Event-loop programming is not new. The event-loop model is what set the first Macintosh apart from it's DOS competitor in the early 80's: where the Mac was (almost) entirely event-driven, DOS was trivially single-threaded: if you popped a floppy disk out when a program needed it, the entire system froze with the prompt "ERROR: R)etry, I)gnore, A)bort?". The Mac mostly handled this with grace; you could back out gracefully and try again, no work lost. Event-loops made the mouse and keyboard work independently.

Here is a more formal approach to teaching about Arduino and event-loop programming at CMU.

Event-loop examples, built-up from BLINK

As crappy as the Arduino-supplied BLINK program is, it hints at the right approach: turn LED on, delay, turn LED off, delay... then exit. Control passes right back in at the top, endlessly; the LED blinks. The problem that delay() function. It is a serious disappointment that so much of the Example code is built around delay().

BLINK matters. It's the first thing every newbie runs, and it and those other simple examples are looked to for basic ideas. And fail you, right from the start. delay() is harmful.

Set up to run these examples

DOWNLOAD THIS FILE: HowTo-SRTimer.zip





ILLUSTRATION #1: baseline: SRTimer_example_1

In the Arduino IDE, load sketch SRTimer_example_1, connect your Arduino board and upload it. This is the basic BLINK example with some fancy stuff added.

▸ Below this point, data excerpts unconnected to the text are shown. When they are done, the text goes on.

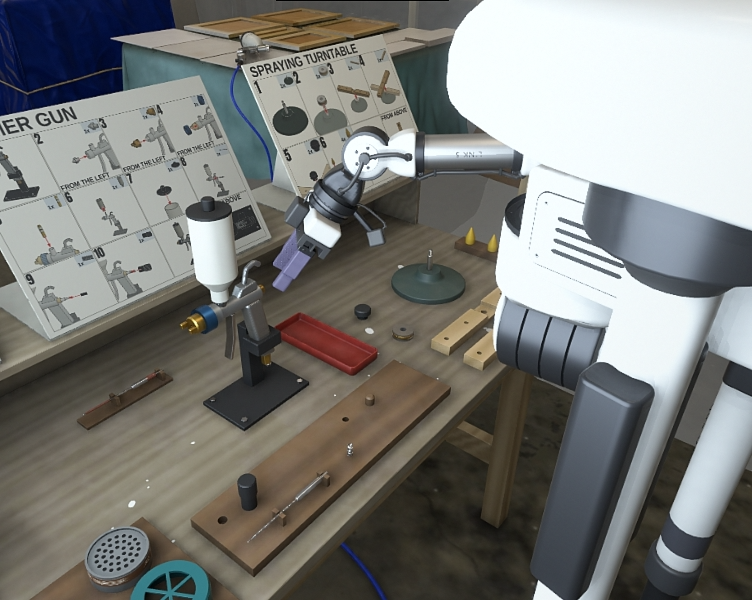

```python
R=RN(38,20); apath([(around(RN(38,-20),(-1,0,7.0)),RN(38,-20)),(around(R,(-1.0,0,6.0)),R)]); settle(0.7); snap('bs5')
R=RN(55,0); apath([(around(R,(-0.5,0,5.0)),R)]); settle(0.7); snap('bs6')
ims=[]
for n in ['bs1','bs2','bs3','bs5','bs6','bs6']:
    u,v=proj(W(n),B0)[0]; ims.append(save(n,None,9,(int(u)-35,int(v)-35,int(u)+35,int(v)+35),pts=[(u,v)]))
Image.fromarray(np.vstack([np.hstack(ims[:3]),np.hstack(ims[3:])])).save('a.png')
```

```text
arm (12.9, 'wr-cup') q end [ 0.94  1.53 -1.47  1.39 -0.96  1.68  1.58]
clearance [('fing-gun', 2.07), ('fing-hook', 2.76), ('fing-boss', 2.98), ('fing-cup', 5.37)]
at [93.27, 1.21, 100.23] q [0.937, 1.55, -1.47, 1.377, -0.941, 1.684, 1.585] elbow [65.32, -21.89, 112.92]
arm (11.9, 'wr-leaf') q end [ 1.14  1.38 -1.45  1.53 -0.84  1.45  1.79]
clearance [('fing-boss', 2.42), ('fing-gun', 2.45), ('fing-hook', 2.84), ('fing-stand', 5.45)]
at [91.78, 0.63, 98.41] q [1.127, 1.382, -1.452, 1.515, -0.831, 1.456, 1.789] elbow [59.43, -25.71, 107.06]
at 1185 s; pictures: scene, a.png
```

Load SRTimer_example_1 in the IDE, connect your Arduino board, under Tools select the board type (Uno, etc) and the serial port. Compile and upload to your board. Click the little hourglass in the upper right tool bar to open the serial monitor. Select 115200 bits/sec in the pulldown in the bottom right. The IDE will remember this setting.

Explanation

The statement A includes my library into your program. The library contains a bunch of code that you can use that you couldn't before. SRResources is documented here. B directs the compiler to place an object of type SRLoopTally right here, and name it SRL. C sets up the USB serial port for use in debugging; every program I write does some variation of this.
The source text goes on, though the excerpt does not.